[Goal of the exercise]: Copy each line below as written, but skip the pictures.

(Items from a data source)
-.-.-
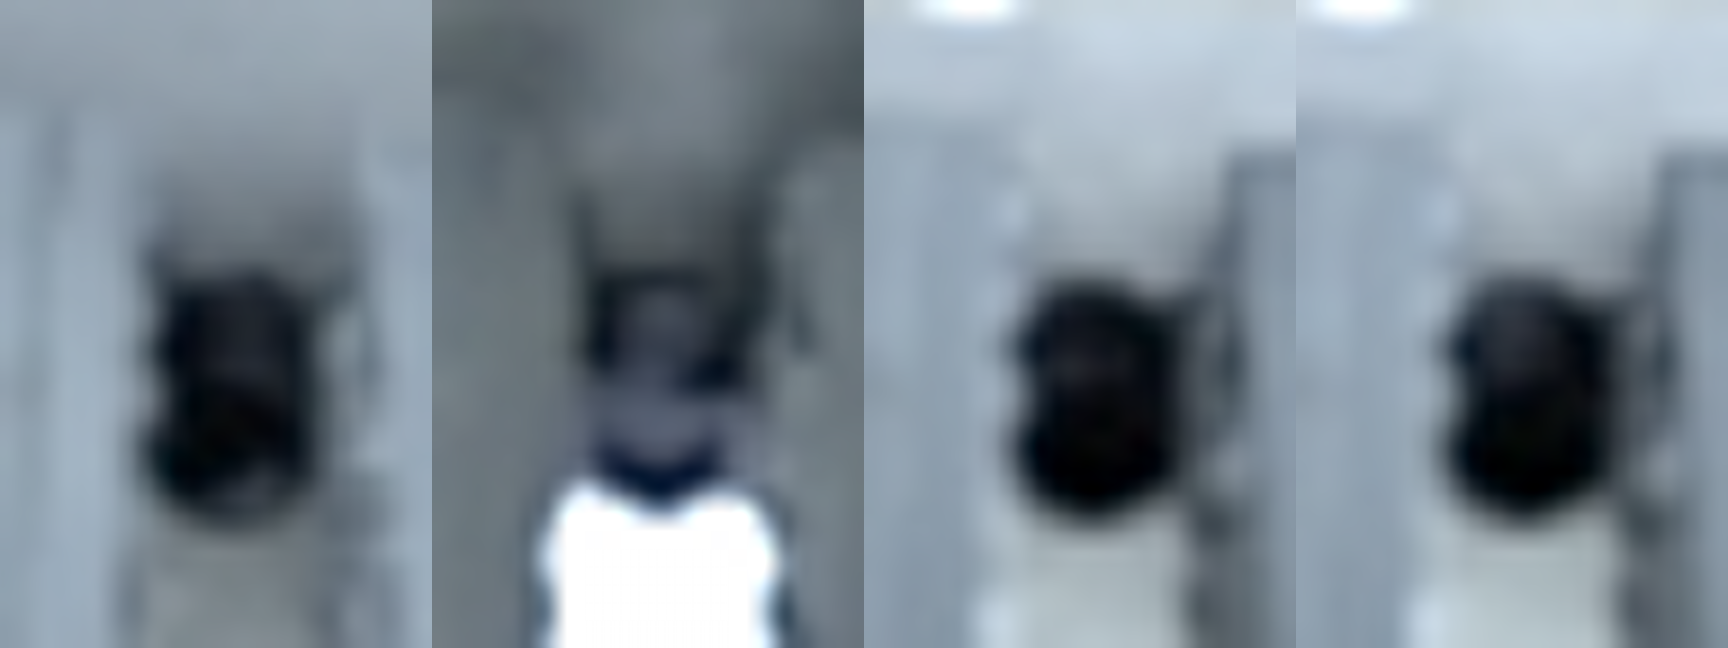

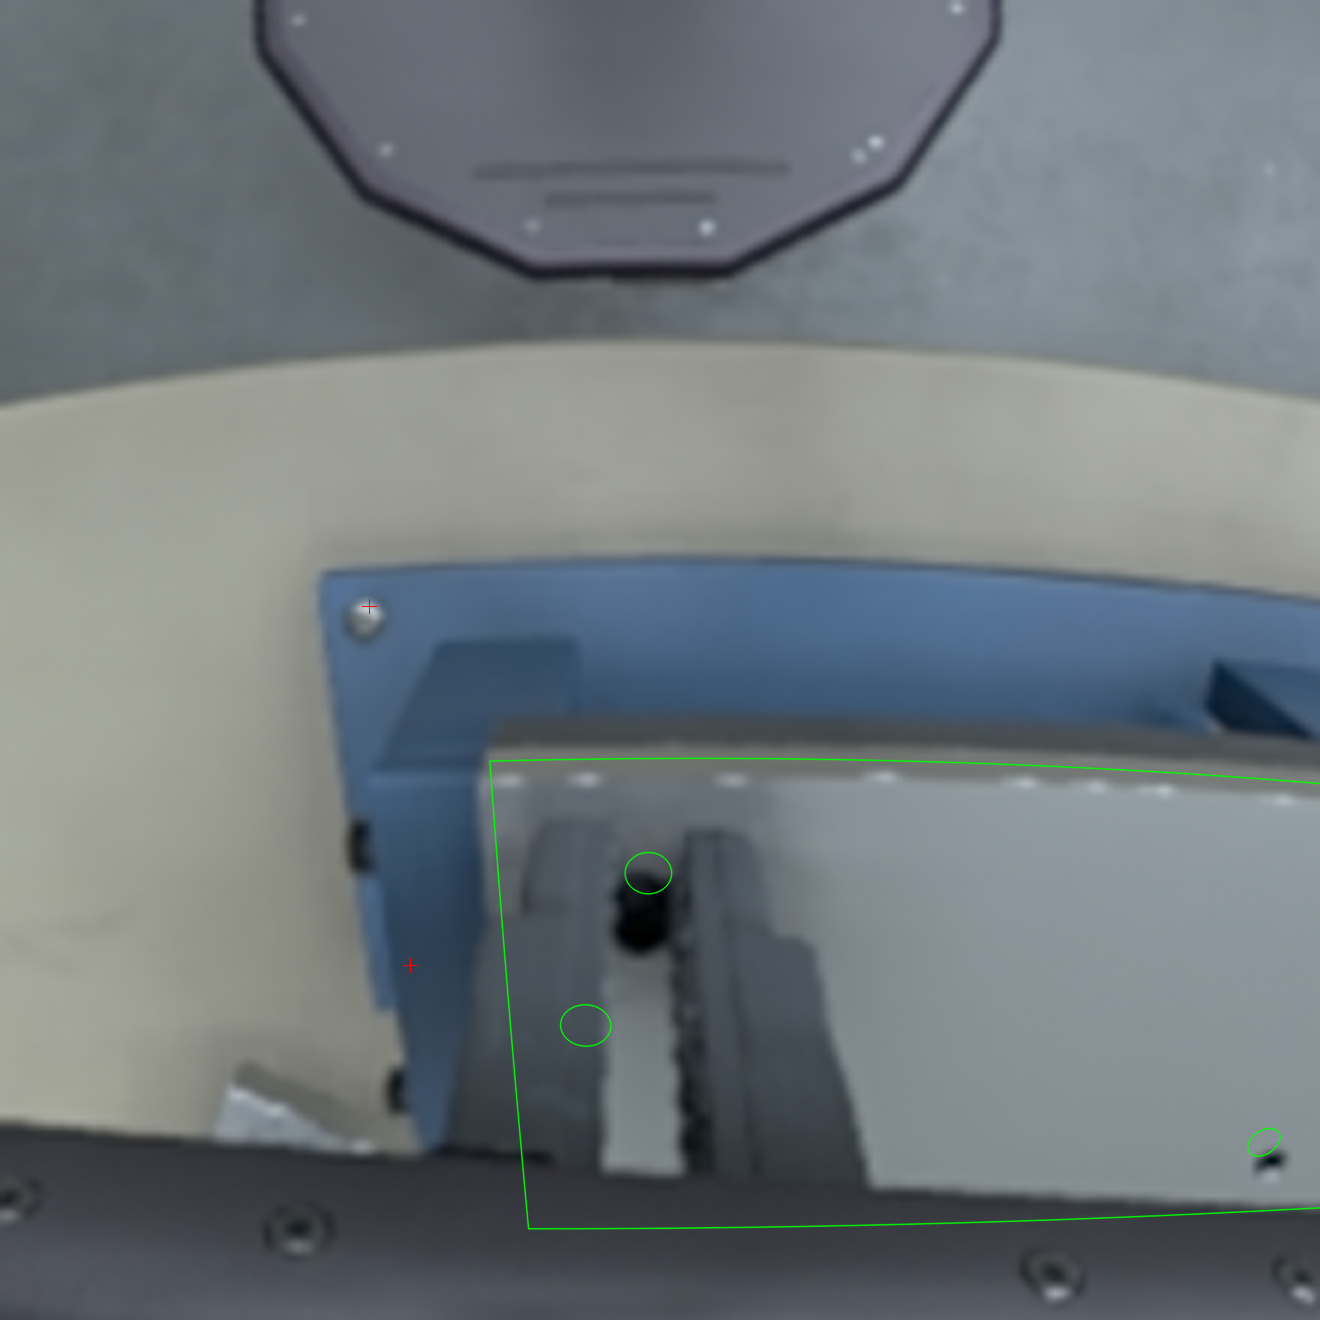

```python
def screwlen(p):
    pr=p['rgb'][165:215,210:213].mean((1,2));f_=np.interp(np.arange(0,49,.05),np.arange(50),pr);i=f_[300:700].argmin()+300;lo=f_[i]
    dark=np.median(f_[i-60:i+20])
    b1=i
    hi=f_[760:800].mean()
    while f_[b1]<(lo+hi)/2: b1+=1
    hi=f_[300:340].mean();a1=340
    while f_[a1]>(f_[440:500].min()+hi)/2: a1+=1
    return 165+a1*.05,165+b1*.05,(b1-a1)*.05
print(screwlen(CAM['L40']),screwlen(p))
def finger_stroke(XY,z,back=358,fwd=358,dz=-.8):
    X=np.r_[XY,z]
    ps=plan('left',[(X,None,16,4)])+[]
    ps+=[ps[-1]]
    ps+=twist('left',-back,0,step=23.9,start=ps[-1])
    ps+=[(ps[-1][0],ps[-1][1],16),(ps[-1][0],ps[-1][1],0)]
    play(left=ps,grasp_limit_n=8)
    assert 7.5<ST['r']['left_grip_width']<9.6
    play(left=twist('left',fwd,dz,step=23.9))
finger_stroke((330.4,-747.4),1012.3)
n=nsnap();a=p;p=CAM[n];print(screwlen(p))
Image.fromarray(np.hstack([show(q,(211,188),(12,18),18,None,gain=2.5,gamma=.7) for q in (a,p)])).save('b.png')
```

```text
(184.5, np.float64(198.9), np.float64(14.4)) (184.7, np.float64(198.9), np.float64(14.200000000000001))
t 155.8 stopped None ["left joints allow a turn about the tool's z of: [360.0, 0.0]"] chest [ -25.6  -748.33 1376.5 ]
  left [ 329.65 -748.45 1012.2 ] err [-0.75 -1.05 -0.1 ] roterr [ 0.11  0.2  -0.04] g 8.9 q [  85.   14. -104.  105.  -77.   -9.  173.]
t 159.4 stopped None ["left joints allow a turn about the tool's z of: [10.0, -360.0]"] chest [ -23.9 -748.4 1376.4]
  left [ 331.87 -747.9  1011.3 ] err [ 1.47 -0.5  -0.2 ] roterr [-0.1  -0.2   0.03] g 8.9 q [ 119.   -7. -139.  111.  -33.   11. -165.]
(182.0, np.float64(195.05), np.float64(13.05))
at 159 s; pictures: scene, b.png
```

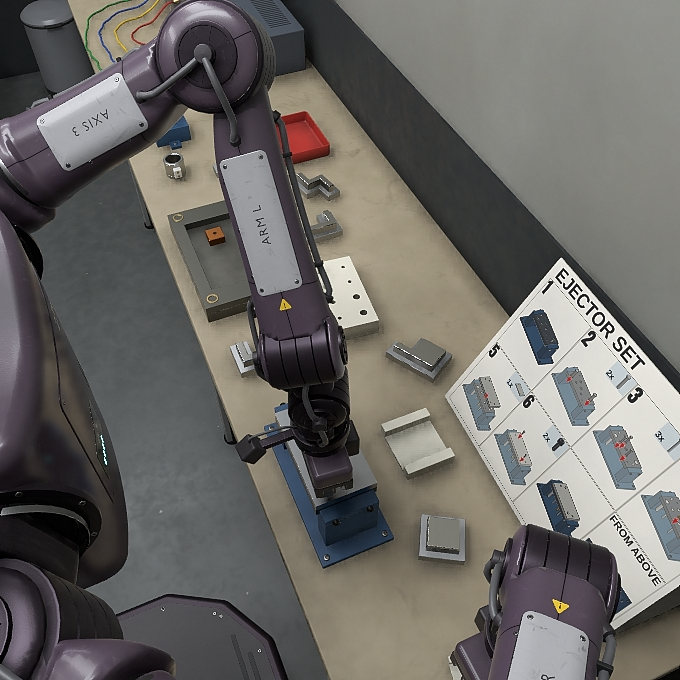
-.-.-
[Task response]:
```python
def screwlen(p):
    pr=p['rgb'][165:215,210:213].mean((1,2));f_=np.interp(np.arange(0,49,.05),np.arange(50),pr);i=f_[300:700].argmin()+300;lo=f_[i]
    dark=np.median(f_[i-60:i+20])
    b1=i
    hi=f_[760:800].mean()
    while f_[b1]<(lo+hi)/2: b1+=1
    hi=f_[300:340].mean();a1=340
    while f_[a1]>(f_[440:500].min()+hi)/2: a1+=1
    return 165+a1*.05,165+b1*.05,(b1-a1)*.05
print(screwlen(CAM['L40']),screwlen(p))
def finger_stroke(XY,z,back=358,fwd=358,dz=-.8):
    X=np.r_[XY,z]
    ps=plan('left',[(X,None,16,4)])+[]
    ps+=[ps[-1]]
    ps+=twist('left',-back,0,step=23.9,start=ps[-1])
    ps+=[(ps[-1][0],ps[-1][1],16),(ps[-1][0],ps[-1][1],0)]
    play(left=ps,grasp_limit_n=8)
    assert 7.5<ST['r']['left_grip_width']<9.6
    play(left=twist('left',fwd,dz,step=23.9))
finger_stroke((330.4,-747.4),1012.3)
n=nsnap();a=p;p=CAM[n];print(screwlen(p))
Image.fromarray(np.hstack([show(q,(211,188),(12,18),18,None,gain=2.5,gamma=.7) for q in (a,p)])).save('b.png')
```

```text
(184.5, np.float64(198.9), np.float64(14.4)) (184.7, np.float64(198.9), np.float64(14.200000000000001))
t 155.8 stopped None ["left joints allow a turn about the tool's z of: [360.0, 0.0]"] chest [ -25.6  -748.33 1376.5 ]
  left [ 329.65 -748.45 1012.2 ] err [-0.75 -1.05 -0.1 ] roterr [ 0.11  0.2  -0.04] g 8.9 q [  85.   14. -104.  105.  -77.   -9.  173.]
t 159.4 stopped None ["left joints allow a turn about the tool's z of: [10.0, -360.0]"] chest [ -23.9 -748.4 1376.4]
  left [ 331.87 -747.9  1011.3 ] err [ 1.47 -0.5  -0.2 ] roterr [-0.1  -0.2   0.03] g 8.9 q [ 119.   -7. -139.  111.  -33.   11. -165.]
(182.0, np.float64(195.05), np.float64(13.05))
at 159 s; pictures: scene, b.png
```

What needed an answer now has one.